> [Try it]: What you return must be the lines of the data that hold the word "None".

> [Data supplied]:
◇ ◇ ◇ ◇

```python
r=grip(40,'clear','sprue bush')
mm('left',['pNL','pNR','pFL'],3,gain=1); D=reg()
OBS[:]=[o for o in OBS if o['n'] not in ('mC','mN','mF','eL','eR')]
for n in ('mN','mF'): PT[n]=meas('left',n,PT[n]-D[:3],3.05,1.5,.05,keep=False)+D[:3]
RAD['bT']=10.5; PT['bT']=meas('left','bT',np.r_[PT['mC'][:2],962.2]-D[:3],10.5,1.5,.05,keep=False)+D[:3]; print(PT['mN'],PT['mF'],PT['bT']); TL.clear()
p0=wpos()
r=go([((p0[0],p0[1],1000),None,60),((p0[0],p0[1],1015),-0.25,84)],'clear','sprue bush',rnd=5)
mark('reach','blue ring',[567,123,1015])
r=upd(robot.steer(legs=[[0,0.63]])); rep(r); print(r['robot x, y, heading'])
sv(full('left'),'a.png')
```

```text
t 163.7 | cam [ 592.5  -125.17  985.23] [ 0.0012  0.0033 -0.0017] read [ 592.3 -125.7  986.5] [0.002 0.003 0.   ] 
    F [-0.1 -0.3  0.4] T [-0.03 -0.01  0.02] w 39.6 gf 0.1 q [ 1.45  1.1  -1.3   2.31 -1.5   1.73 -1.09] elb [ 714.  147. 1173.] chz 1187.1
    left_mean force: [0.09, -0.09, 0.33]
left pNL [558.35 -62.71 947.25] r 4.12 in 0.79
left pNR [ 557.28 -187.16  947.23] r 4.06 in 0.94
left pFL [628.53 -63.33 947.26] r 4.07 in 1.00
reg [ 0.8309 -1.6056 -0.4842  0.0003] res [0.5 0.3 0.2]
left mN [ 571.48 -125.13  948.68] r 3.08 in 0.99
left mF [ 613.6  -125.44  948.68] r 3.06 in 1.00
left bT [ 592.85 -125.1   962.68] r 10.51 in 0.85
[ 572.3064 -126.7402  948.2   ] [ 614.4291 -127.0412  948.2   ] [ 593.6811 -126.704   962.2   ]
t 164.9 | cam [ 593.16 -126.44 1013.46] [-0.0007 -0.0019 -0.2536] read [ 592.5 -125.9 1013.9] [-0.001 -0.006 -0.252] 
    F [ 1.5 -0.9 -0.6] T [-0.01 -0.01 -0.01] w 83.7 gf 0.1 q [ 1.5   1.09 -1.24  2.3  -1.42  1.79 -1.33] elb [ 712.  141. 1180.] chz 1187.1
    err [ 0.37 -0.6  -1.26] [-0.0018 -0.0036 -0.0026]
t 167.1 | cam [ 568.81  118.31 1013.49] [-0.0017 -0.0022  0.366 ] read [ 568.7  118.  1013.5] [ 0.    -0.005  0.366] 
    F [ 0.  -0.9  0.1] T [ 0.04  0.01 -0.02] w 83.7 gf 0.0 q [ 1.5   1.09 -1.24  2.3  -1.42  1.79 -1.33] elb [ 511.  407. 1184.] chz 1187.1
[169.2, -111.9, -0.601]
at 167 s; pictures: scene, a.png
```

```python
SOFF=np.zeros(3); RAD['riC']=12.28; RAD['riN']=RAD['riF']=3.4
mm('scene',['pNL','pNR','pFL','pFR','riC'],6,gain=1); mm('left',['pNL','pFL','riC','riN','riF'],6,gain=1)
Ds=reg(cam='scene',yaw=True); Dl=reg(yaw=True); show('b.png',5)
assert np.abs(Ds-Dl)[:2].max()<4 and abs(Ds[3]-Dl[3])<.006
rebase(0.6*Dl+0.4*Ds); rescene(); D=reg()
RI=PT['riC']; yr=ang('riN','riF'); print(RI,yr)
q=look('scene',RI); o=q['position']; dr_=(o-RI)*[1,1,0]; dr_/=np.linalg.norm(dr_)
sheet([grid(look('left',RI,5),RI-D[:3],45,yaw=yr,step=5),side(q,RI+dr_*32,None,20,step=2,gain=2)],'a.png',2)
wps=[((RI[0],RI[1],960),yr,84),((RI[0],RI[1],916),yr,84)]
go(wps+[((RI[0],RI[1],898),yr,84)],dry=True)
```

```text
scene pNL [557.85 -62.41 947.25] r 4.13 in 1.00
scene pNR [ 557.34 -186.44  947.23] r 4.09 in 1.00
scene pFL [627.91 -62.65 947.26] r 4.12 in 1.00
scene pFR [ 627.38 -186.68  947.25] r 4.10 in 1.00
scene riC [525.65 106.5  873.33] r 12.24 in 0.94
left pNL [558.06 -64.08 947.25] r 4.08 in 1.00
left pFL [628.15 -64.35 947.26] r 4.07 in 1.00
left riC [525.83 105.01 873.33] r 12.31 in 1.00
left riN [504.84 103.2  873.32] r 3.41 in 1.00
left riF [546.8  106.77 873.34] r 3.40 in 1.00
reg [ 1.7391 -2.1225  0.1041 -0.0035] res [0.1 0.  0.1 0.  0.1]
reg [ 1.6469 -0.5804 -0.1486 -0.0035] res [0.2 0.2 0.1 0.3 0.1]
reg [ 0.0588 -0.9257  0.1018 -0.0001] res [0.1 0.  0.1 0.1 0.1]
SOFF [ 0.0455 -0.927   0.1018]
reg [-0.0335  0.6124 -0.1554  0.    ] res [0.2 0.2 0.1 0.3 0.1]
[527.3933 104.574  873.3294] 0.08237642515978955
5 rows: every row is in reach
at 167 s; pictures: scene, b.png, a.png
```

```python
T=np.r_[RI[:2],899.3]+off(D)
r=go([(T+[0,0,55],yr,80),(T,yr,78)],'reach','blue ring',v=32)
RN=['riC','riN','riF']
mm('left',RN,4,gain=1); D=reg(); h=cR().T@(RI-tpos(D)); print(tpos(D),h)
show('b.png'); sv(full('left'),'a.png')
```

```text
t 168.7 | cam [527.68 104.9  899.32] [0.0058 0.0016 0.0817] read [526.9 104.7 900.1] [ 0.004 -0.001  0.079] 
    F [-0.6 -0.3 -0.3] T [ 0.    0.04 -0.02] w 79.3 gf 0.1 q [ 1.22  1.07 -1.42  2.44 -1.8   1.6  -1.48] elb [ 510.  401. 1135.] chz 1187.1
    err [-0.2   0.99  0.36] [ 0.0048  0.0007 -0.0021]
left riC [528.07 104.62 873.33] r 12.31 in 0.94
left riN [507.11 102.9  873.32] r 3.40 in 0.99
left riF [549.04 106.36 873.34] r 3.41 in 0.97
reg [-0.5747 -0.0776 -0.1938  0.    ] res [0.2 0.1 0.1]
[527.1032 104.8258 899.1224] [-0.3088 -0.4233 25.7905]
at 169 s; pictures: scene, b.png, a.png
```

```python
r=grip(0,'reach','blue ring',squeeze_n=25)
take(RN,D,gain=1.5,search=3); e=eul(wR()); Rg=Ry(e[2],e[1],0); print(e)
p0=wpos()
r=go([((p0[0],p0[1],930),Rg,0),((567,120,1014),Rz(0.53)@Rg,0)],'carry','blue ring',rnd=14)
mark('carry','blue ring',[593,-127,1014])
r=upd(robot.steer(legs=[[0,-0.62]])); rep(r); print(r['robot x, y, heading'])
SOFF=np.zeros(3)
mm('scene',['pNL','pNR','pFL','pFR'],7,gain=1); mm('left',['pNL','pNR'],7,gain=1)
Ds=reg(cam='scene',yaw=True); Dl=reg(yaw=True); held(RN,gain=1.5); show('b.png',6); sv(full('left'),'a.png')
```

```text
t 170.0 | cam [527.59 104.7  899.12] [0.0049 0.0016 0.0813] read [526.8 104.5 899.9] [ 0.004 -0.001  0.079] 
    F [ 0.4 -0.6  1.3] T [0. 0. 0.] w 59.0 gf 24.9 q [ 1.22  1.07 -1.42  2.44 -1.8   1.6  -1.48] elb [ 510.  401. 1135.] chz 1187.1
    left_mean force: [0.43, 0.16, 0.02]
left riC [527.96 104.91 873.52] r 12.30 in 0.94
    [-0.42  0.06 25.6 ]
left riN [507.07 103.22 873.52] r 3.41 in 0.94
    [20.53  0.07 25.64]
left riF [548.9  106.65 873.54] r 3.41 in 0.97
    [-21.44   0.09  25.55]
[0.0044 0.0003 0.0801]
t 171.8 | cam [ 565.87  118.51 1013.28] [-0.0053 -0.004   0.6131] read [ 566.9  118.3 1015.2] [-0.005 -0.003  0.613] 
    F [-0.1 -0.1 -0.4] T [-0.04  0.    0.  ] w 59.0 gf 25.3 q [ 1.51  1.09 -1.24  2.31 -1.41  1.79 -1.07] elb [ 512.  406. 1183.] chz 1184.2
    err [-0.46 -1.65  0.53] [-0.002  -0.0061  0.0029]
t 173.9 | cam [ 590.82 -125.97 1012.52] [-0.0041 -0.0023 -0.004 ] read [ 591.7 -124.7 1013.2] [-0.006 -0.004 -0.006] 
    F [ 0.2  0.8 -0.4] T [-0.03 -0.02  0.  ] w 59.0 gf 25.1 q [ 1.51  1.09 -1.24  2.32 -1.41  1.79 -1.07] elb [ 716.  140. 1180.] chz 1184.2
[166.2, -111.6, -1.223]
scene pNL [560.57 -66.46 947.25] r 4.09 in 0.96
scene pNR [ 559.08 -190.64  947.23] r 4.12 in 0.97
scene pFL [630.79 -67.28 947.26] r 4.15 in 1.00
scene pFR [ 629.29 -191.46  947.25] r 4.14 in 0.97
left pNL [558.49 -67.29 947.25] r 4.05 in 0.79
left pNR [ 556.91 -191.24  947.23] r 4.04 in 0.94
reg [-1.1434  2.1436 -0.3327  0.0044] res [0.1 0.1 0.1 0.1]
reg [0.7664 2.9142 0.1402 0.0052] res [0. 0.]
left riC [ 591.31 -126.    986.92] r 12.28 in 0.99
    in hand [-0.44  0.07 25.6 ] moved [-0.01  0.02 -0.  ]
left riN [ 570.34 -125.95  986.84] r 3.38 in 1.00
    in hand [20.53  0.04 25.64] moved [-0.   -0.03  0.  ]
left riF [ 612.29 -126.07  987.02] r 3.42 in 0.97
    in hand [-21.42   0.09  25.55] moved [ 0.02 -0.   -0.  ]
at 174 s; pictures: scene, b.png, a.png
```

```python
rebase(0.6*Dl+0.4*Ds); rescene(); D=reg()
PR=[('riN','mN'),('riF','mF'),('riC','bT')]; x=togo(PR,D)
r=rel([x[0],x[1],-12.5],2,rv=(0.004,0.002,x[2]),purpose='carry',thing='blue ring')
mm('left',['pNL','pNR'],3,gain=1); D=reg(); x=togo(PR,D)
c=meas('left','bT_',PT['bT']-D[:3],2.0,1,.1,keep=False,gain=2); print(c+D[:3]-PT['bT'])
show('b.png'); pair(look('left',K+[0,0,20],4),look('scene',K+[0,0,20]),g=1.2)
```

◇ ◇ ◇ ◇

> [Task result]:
r=go([((p0[0],p0[1],1000),None,60),((p0[0],p0[1],1015),-0.25,84)],'clear','sprue bush',rnd=5)
sheet([grid(look('left',RI,5),RI-D[:3],45,yaw=yr,step=5),side(q,RI+dr_*32,None,20,step=2,gain=2)],'a.png',2)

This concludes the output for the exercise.